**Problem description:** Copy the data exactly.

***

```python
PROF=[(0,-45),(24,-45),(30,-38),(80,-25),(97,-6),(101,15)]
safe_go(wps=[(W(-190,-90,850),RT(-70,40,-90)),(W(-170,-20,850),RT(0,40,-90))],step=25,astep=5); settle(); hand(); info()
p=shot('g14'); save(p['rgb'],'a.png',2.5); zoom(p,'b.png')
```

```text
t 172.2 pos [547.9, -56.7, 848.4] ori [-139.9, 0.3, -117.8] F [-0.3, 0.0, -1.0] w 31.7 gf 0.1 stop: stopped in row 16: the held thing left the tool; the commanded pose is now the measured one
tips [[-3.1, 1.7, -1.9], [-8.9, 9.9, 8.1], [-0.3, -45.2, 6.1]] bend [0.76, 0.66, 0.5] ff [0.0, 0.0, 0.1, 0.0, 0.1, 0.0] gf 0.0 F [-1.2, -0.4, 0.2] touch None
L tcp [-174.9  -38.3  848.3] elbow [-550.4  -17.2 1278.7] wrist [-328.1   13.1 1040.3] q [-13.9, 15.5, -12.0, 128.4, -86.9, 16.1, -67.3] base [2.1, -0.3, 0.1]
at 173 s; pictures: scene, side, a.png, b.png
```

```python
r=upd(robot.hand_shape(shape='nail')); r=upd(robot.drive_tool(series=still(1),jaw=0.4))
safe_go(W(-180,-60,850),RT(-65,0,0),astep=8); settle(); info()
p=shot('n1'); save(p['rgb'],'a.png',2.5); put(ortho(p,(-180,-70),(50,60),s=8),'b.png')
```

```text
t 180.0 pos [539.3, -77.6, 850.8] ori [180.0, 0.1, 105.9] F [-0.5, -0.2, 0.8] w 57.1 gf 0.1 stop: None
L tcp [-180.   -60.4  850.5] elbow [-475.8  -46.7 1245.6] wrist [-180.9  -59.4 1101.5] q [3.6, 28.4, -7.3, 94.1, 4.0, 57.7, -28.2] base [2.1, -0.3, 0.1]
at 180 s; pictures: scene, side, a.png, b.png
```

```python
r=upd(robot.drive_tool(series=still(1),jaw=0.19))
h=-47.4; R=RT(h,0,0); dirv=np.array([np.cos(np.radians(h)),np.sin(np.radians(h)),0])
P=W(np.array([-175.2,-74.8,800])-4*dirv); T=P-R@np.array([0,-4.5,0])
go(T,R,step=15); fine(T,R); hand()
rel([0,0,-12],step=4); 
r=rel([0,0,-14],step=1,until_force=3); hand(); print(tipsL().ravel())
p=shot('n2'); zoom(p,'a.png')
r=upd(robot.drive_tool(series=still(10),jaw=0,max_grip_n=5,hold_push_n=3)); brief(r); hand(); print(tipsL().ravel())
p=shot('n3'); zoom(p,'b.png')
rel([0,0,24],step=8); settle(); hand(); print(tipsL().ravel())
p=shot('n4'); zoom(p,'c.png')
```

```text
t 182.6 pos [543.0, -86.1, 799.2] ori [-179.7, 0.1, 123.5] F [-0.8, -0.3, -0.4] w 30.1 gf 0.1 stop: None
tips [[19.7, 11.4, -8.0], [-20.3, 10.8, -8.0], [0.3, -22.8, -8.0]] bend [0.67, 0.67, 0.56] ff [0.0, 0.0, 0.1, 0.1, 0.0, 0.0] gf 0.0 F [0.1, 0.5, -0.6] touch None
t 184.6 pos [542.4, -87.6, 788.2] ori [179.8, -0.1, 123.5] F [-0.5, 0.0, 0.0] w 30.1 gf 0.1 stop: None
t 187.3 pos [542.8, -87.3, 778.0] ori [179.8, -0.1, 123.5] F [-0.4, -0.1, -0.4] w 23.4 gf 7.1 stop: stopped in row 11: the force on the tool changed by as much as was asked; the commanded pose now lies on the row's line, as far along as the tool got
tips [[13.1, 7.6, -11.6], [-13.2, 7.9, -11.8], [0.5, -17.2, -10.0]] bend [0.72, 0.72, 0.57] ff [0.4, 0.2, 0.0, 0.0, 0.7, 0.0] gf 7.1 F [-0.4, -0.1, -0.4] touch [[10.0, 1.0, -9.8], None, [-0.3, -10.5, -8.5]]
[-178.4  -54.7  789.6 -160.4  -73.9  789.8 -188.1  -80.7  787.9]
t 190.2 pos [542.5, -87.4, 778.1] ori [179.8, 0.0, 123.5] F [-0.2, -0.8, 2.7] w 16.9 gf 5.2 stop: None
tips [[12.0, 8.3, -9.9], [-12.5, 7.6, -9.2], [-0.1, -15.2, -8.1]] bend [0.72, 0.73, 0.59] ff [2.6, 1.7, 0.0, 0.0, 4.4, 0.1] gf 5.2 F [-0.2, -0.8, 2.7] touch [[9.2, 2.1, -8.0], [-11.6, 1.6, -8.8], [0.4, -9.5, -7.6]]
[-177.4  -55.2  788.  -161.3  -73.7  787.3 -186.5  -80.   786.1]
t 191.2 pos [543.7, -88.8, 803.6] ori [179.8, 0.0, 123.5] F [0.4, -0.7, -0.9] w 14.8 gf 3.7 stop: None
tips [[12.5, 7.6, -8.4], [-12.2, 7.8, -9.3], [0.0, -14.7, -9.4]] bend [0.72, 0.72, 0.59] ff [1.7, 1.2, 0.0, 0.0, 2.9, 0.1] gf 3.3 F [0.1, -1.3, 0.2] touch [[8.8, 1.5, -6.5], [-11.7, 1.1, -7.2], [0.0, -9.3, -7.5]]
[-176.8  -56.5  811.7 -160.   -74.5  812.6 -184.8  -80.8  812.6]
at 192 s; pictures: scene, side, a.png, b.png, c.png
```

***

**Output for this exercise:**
```python
PROF=[(0,-45),(24,-45),(30,-38),(80,-25),(97,-6),(101,15)]
safe_go(wps=[(W(-190,-90,850),RT(-70,40,-90)),(W(-170,-20,850),RT(0,40,-90))],step=25,astep=5); settle(); hand(); info()
p=shot('g14'); save(p['rgb'],'a.png',2.5); zoom(p,'b.png')
```

```text
t 172.2 pos [547.9, -56.7, 848.4] ori [-139.9, 0.3, -117.8] F [-0.3, 0.0, -1.0] w 31.7 gf 0.1 stop: stopped in row 16: the held thing left the tool; the commanded pose is now the measured one
tips [[-3.1, 1.7, -1.9], [-8.9, 9.9, 8.1], [-0.3, -45.2, 6.1]] bend [0.76, 0.66, 0.5] ff [0.0, 0.0, 0.1, 0.0, 0.1, 0.0] gf 0.0 F [-1.2, -0.4, 0.2] touch None
L tcp [-174.9  -38.3  848.3] elbow [-550.4  -17.2 1278.7] wrist [-328.1   13.1 1040.3] q [-13.9, 15.5, -12.0, 128.4, -86.9, 16.1, -67.3] base [2.1, -0.3, 0.1]
at 173 s; pictures: scene, side, a.png, b.png
```

```python
r=upd(robot.hand_shape(shape='nail')); r=upd(robot.drive_tool(series=still(1),jaw=0.4))
safe_go(W(-180,-60,850),RT(-65,0,0),astep=8); settle(); info()
p=shot('n1'); save(p['rgb'],'a.png',2.5); put(ortho(p,(-180,-70),(50,60),s=8),'b.png')
```

```text
t 180.0 pos [539.3, -77.6, 850.8] ori [180.0, 0.1, 105.9] F [-0.5, -0.2, 0.8] w 57.1 gf 0.1 stop: None
L tcp [-180.   -60.4  850.5] elbow [-475.8  -46.7 1245.6] wrist [-180.9  -59.4 1101.5] q [3.6, 28.4, -7.3, 94.1, 4.0, 57.7, -28.2] base [2.1, -0.3, 0.1]
at 180 s; pictures: scene, side, a.png, b.png
```

```python
r=upd(robot.drive_tool(series=still(1),jaw=0.19))
h=-47.4; R=RT(h,0,0); dirv=np.array([np.cos(np.radians(h)),np.sin(np.radians(h)),0])
P=W(np.array([-175.2,-74.8,800])-4*dirv); T=P-R@np.array([0,-4.5,0])
go(T,R,step=15); fine(T,R); hand()
rel([0,0,-12],step=4); 
r=rel([0,0,-14],step=1,until_force=3); hand(); print(tipsL().ravel())
p=shot('n2'); zoom(p,'a.png')
r=upd(robot.drive_tool(series=still(10),jaw=0,max_grip_n=5,hold_push_n=3)); brief(r); hand(); print(tipsL().ravel())
p=shot('n3'); zoom(p,'b.png')
rel([0,0,24],step=8); settle(); hand(); print(tipsL().ravel())
p=shot('n4'); zoom(p,'c.png')
```

```text
t 182.6 pos [543.0, -86.1, 799.2] ori [-179.7, 0.1, 123.5] F [-0.8, -0.3, -0.4] w 30.1 gf 0.1 stop: None
tips [[19.7, 11.4, -8.0], [-20.3, 10.8, -8.0], [0.3, -22.8, -8.0]] bend [0.67, 0.67, 0.56] ff [0.0, 0.0, 0.1, 0.1, 0.0, 0.0] gf 0.0 F [0.1, 0.5, -0.6] touch None
t 184.6 pos [542.4, -87.6, 788.2] ori [179.8, -0.1, 123.5] F [-0.5, 0.0, 0.0] w 30.1 gf 0.1 stop: None
t 187.3 pos [542.8, -87.3, 778.0] ori [179.8, -0.1, 123.5] F [-0.4, -0.1, -0.4] w 23.4 gf 7.1 stop: stopped in row 11: the force on the tool changed by as much as was asked; the commanded pose now lies on the row's line, as far along as the tool got
tips [[13.1, 7.6, -11.6], [-13.2, 7.9, -11.8], [0.5, -17.2, -10.0]] bend [0.72, 0.72, 0.57] ff [0.4, 0.2, 0.0, 0.0, 0.7, 0.0] gf 7.1 F [-0.4, -0.1, -0.4] touch [[10.0, 1.0, -9.8], None, [-0.3, -10.5, -8.5]]
[-178.4  -54.7  789.6 -160.4  -73.9  789.8 -188.1  -80.7  787.9]
t 190.2 pos [542.5, -87.4, 778.1] ori [179.8, 0.0, 123.5] F [-0.2, -0.8, 2.7] w 16.9 gf 5.2 stop: None
tips [[12.0, 8.3, -9.9], [-12.5, 7.6, -9.2], [-0.1, -15.2, -8.1]] bend [0.72, 0.73, 0.59] ff [2.6, 1.7, 0.0, 0.0, 4.4, 0.1] gf 5.2 F [-0.2, -0.8, 2.7] touch [[9.2, 2.1, -8.0], [-11.6, 1.6, -8.8], [0.4, -9.5, -7.6]]
[-177.4  -55.2  788.  -161.3  -73.7  787.3 -186.5  -80.   786.1]
t 191.2 pos [543.7, -88.8, 803.6] ori [179.8, 0.0, 123.5] F [0.4, -0.7, -0.9] w 14.8 gf 3.7 stop: None
tips [[12.5, 7.6, -8.4], [-12.2, 7.8, -9.3], [0.0, -14.7, -9.4]] bend [0.72, 0.72, 0.59] ff [1.7, 1.2, 0.0, 0.0, 2.9, 0.1] gf 3.3 F [0.1, -1.3, 0.2] touch [[8.8, 1.5, -6.5], [-11.7, 1.1, -7.2], [0.0, -9.3, -7.5]]
[-176.8  -56.5  811.7 -160.   -74.5  812.6 -184.8  -80.8  812.6]
at 192 s; pictures: scene, side, a.png, b.png, c.png
```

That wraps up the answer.